An additional version of the perception of Poland as a bulwark emerged in the 20th century. Some Polish ideologists, like Roman Dmowski (1864–1939), viewed Poland as partner of Russia in controlling Germany. The Antemurale myth revived in Poland in the 1980s with the rise of Solidarity. The new form portrayed Poland as defender of European countries against atheistic communism.

As one of the consequences of Antemurale myth in Poland, the Polish elite concluded that Poland had a right to be "rescued" by the civilized world because they believed that Poland's cause was the cause of the whole civilized world. In the vision of the poet Adam Mickiewicz, the persecution and suffering of the Poles was to bring salvation to other persecuted nations, just as the death of crucified Christ brought redemption to mankind.

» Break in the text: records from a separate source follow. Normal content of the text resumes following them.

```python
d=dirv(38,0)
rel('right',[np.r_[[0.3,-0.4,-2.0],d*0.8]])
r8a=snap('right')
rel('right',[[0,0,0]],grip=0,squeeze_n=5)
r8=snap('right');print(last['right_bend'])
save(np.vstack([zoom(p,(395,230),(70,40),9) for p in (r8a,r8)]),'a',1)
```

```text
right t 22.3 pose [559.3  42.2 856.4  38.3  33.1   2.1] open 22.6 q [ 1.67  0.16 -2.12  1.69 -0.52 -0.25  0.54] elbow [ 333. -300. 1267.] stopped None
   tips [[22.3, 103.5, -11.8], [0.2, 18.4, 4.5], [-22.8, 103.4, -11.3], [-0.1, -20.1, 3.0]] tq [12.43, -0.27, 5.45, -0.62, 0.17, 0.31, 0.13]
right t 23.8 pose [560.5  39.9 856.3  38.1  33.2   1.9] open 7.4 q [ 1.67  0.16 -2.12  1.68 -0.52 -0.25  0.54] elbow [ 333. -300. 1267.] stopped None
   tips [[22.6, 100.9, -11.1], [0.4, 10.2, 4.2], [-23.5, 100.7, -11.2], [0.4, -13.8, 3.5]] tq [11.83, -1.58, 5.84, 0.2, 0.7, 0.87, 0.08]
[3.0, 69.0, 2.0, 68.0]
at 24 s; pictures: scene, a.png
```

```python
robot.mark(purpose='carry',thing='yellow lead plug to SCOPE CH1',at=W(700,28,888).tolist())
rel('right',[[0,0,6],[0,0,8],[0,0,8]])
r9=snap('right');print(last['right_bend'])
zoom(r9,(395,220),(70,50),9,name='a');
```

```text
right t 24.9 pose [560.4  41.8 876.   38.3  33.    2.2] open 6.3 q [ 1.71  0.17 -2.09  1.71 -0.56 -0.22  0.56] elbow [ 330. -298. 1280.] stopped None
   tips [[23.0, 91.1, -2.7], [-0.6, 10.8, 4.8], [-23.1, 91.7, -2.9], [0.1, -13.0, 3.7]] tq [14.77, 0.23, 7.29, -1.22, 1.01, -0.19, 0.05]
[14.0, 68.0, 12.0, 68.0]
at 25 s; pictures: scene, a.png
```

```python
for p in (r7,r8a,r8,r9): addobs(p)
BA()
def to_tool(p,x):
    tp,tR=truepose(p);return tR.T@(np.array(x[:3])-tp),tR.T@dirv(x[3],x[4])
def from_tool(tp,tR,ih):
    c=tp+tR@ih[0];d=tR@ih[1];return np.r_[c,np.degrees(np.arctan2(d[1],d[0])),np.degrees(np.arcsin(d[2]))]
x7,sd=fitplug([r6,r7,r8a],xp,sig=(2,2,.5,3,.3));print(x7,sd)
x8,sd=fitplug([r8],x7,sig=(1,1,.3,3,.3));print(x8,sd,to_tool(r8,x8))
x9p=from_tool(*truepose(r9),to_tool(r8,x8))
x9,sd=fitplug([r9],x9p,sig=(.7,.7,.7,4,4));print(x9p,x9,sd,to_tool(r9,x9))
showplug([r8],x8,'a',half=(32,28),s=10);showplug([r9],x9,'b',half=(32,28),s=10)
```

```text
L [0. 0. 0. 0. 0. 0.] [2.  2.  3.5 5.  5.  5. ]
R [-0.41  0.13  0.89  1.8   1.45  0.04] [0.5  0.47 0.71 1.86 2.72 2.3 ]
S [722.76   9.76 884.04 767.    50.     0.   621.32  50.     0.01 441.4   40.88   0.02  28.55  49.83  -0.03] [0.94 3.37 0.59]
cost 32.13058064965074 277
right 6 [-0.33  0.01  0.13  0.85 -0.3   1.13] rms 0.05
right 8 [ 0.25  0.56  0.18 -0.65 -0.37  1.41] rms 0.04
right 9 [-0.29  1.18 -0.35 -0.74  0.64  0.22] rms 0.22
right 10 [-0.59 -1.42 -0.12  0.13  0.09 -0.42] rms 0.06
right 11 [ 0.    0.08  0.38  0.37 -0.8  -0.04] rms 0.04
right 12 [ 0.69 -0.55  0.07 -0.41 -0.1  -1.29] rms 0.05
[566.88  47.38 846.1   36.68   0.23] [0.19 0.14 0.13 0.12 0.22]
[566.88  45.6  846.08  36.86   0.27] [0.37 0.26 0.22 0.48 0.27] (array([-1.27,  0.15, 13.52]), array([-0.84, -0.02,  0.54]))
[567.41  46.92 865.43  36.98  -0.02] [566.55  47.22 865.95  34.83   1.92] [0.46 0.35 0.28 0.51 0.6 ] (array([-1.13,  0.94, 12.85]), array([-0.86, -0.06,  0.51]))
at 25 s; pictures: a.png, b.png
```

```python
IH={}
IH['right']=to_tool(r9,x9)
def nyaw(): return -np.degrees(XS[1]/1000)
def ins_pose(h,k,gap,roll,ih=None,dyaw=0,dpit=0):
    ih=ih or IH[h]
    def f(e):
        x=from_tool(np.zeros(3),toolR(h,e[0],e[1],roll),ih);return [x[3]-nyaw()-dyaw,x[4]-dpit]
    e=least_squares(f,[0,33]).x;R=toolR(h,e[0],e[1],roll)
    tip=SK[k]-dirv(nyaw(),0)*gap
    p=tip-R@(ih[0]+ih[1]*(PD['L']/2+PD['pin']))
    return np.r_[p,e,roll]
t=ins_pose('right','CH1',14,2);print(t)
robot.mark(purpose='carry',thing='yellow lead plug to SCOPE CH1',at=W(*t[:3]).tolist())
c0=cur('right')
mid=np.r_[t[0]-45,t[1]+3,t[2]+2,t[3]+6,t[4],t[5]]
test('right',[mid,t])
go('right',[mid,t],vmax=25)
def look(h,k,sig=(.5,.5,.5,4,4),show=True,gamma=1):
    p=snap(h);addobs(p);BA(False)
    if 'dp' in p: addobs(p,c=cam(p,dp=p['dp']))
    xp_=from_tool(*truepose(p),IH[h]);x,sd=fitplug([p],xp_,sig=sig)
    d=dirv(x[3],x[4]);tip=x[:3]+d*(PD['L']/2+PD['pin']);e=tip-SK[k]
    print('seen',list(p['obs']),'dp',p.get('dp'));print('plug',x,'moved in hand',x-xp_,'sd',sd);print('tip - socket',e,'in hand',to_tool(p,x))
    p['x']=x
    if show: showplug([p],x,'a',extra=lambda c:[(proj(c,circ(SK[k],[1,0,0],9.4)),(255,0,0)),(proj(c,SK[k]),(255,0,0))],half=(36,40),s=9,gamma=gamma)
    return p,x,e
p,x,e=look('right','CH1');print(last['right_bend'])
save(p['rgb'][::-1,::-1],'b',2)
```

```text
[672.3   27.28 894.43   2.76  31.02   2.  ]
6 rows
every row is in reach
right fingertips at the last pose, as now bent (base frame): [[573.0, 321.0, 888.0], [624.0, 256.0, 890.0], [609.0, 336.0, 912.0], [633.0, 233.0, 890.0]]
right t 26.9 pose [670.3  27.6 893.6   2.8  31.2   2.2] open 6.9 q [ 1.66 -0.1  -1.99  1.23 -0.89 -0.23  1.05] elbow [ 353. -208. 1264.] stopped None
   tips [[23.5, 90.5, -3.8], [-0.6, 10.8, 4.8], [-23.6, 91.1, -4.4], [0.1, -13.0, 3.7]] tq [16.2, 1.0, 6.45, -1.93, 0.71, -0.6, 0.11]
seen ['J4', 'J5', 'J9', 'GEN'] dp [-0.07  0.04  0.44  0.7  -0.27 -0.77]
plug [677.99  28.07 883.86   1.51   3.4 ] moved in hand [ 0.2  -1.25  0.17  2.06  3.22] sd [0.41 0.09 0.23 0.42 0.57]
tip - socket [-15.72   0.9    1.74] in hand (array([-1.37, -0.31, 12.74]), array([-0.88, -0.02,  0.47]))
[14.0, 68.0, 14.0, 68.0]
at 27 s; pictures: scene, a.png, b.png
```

Thus the phrase "Poland the Christ of Nations" ("Polska Chrystusem narodów") was born.

== Eastern Europe ==

=== Russia ===

One Russian version of history sees Mother Russia as Europe's last bulwark against invading Mongol hordes in the early 13th century, Orthodox Christianity's defence against Asian "otherness", and the civilised response to Islamic expansionism.

===Ukraine===
The Ukrainians, living on the religious borderlands of Christian Europe with the Islamic Tatars and Ottomans saw themselves as "the bastion of Christianity".